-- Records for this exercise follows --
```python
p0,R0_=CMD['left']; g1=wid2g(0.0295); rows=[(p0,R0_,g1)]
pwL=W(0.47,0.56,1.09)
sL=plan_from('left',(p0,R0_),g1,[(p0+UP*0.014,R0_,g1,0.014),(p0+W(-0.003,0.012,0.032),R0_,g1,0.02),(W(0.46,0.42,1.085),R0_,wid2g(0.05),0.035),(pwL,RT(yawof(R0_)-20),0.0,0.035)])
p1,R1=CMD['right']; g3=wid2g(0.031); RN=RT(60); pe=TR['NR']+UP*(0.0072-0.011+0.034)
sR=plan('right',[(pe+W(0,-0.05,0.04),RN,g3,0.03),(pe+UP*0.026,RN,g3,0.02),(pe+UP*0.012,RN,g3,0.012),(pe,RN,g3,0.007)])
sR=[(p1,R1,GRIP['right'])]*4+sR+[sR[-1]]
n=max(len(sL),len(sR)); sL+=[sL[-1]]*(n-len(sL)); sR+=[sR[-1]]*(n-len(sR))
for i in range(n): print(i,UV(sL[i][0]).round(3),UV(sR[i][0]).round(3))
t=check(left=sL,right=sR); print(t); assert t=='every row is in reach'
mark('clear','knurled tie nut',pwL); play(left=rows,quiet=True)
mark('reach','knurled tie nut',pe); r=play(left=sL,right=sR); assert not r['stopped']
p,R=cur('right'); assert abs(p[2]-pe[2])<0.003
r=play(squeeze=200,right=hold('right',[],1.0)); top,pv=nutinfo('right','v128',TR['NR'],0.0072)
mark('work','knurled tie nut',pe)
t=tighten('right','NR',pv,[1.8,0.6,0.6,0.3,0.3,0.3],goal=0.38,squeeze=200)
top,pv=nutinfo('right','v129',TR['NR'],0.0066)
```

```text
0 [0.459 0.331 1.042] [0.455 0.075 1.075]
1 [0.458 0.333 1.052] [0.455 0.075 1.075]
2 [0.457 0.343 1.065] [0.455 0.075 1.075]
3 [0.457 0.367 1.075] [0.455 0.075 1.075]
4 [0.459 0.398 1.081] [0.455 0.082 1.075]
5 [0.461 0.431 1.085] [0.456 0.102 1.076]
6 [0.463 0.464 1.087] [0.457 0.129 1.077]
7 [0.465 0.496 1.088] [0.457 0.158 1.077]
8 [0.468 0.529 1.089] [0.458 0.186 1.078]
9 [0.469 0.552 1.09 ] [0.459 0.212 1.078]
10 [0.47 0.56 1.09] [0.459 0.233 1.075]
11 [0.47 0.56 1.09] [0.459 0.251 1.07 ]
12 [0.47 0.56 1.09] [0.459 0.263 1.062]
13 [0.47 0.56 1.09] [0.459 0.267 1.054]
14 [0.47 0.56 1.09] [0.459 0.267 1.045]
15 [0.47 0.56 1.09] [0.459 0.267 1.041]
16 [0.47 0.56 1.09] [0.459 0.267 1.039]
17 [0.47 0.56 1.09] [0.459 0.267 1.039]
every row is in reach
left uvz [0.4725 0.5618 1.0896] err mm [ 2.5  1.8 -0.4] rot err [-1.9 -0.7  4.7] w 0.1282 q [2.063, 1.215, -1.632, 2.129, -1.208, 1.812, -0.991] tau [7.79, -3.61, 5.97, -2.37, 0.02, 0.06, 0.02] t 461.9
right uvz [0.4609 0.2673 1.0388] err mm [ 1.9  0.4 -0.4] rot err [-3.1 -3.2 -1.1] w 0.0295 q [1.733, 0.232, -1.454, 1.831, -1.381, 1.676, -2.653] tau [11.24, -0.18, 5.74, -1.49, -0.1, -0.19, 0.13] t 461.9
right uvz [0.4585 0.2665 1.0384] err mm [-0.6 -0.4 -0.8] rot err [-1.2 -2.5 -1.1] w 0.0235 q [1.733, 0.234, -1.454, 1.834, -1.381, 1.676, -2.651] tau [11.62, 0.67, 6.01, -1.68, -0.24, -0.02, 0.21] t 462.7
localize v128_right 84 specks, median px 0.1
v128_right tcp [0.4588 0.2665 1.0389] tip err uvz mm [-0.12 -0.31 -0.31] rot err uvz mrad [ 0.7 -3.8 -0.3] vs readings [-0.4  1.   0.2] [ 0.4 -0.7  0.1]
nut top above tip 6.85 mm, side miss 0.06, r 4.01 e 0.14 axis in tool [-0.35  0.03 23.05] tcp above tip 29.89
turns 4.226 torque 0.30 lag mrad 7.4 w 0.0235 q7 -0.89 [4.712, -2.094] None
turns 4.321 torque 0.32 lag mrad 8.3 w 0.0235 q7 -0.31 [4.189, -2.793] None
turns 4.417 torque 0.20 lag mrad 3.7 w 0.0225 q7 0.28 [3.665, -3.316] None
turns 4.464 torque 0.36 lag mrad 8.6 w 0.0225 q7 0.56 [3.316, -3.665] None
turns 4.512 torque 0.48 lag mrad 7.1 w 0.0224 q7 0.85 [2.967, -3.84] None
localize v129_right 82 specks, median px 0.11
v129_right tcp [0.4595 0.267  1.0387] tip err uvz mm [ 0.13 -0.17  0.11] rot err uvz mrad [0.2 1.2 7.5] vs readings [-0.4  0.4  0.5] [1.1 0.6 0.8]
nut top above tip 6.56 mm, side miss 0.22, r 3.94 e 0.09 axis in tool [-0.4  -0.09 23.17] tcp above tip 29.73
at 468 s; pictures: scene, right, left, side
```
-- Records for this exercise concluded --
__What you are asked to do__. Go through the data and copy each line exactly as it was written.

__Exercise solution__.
```python
p0,R0_=CMD['left']; g1=wid2g(0.0295); rows=[(p0,R0_,g1)]
pwL=W(0.47,0.56,1.09)
sL=plan_from('left',(p0,R0_),g1,[(p0+UP*0.014,R0_,g1,0.014),(p0+W(-0.003,0.012,0.032),R0_,g1,0.02),(W(0.46,0.42,1.085),R0_,wid2g(0.05),0.035),(pwL,RT(yawof(R0_)-20),0.0,0.035)])
p1,R1=CMD['right']; g3=wid2g(0.031); RN=RT(60); pe=TR['NR']+UP*(0.0072-0.011+0.034)
sR=plan('right',[(pe+W(0,-0.05,0.04),RN,g3,0.03),(pe+UP*0.026,RN,g3,0.02),(pe+UP*0.012,RN,g3,0.012),(pe,RN,g3,0.007)])
sR=[(p1,R1,GRIP['right'])]*4+sR+[sR[-1]]
n=max(len(sL),len(sR)); sL+=[sL[-1]]*(n-len(sL)); sR+=[sR[-1]]*(n-len(sR))
for i in range(n): print(i,UV(sL[i][0]).round(3),UV(sR[i][0]).round(3))
t=check(left=sL,right=sR); print(t); assert t=='every row is in reach'
mark('clear','knurled tie nut',pwL); play(left=rows,quiet=True)
mark('reach','knurled tie nut',pe); r=play(left=sL,right=sR); assert not r['stopped']
p,R=cur('right'); assert abs(p[2]-pe[2])<0.003
r=play(squeeze=200,right=hold('right',[],1.0)); top,pv=nutinfo('right','v128',TR['NR'],0.0072)
mark('work','knurled tie nut',pe)
t=tighten('right','NR',pv,[1.8,0.6,0.6,0.3,0.3,0.3],goal=0.38,squeeze=200)
top,pv=nutinfo('right','v129',TR['NR'],0.0066)
```

```text
0 [0.459 0.331 1.042] [0.455 0.075 1.075]
1 [0.458 0.333 1.052] [0.455 0.075 1.075]
2 [0.457 0.343 1.065] [0.455 0.075 1.075]
3 [0.457 0.367 1.075] [0.455 0.075 1.075]
4 [0.459 0.398 1.081] [0.455 0.082 1.075]
5 [0.461 0.431 1.085] [0.456 0.102 1.076]
6 [0.463 0.464 1.087] [0.457 0.129 1.077]
7 [0.465 0.496 1.088] [0.457 0.158 1.077]
8 [0.468 0.529 1.089] [0.458 0.186 1.078]
9 [0.469 0.552 1.09 ] [0.459 0.212 1.078]
10 [0.47 0.56 1.09] [0.459 0.233 1.075]
11 [0.47 0.56 1.09] [0.459 0.251 1.07 ]
12 [0.47 0.56 1.09] [0.459 0.263 1.062]
13 [0.47 0.56 1.09] [0.459 0.267 1.054]
14 [0.47 0.56 1.09] [0.459 0.267 1.045]
15 [0.47 0.56 1.09] [0.459 0.267 1.041]
16 [0.47 0.56 1.09] [0.459 0.267 1.039]
17 [0.47 0.56 1.09] [0.459 0.267 1.039]
every row is in reach
left uvz [0.4725 0.5618 1.0896] err mm [ 2.5  1.8 -0.4] rot err [-1.9 -0.7  4.7] w 0.1282 q [2.063, 1.215, -1.632, 2.129, -1.208, 1.812, -0.991] tau [7.79, -3.61, 5.97, -2.37, 0.02, 0.06, 0.02] t 461.9
right uvz [0.4609 0.2673 1.0388] err mm [ 1.9  0.4 -0.4] rot err [-3.1 -3.2 -1.1] w 0.0295 q [1.733, 0.232, -1.454, 1.831, -1.381, 1.676, -2.653] tau [11.24, -0.18, 5.74, -1.49, -0.1, -0.19, 0.13] t 461.9
right uvz [0.4585 0.2665 1.0384] err mm [-0.6 -0.4 -0.8] rot err [-1.2 -2.5 -1.1] w 0.0235 q [1.733, 0.234, -1.454, 1.834, -1.381, 1.676, -2.651] tau [11.62, 0.67, 6.01, -1.68, -0.24, -0.02, 0.21] t 462.7
localize v128_right 84 specks, median px 0.1
v128_right tcp [0.4588 0.2665 1.0389] tip err uvz mm [-0.12 -0.31 -0.31] rot err uvz mrad [ 0.7 -3.8 -0.3] vs readings [-0.4  1.   0.2] [ 0.4 -0.7  0.1]
nut top above tip 6.85 mm, side miss 0.06, r 4.01 e 0.14 axis in tool [-0.35  0.03 23.05] tcp above tip 29.89
turns 4.226 torque 0.30 lag mrad 7.4 w 0.0235 q7 -0.89 [4.712, -2.094] None
turns 4.321 torque 0.32 lag mrad 8.3 w 0.0235 q7 -0.31 [4.189, -2.793] None
turns 4.417 torque 0.20 lag mrad 3.7 w 0.0225 q7 0.28 [3.665, -3.316] None
turns 4.464 torque 0.36 lag mrad 8.6 w 0.0225 q7 0.56 [3.316, -3.665] None
turns 4.512 torque 0.48 lag mrad 7.1 w 0.0224 q7 0.85 [2.967, -3.84] None
localize v129_right 82 specks, median px 0.11
v129_right tcp [0.4595 0.267  1.0387] tip err uvz mm [ 0.13 -0.17  0.11] rot err uvz mrad [0.2 1.2 7.5] vs readings [-0.4  0.4  0.5] [1.1 0.6 0.8]
nut top above tip 6.56 mm, side miss 0.22, r 3.94 e 0.09 axis in tool [-0.4  -0.09 23.17] tcp above tip 29.73
at 468 s; pictures: scene, right, left, side
```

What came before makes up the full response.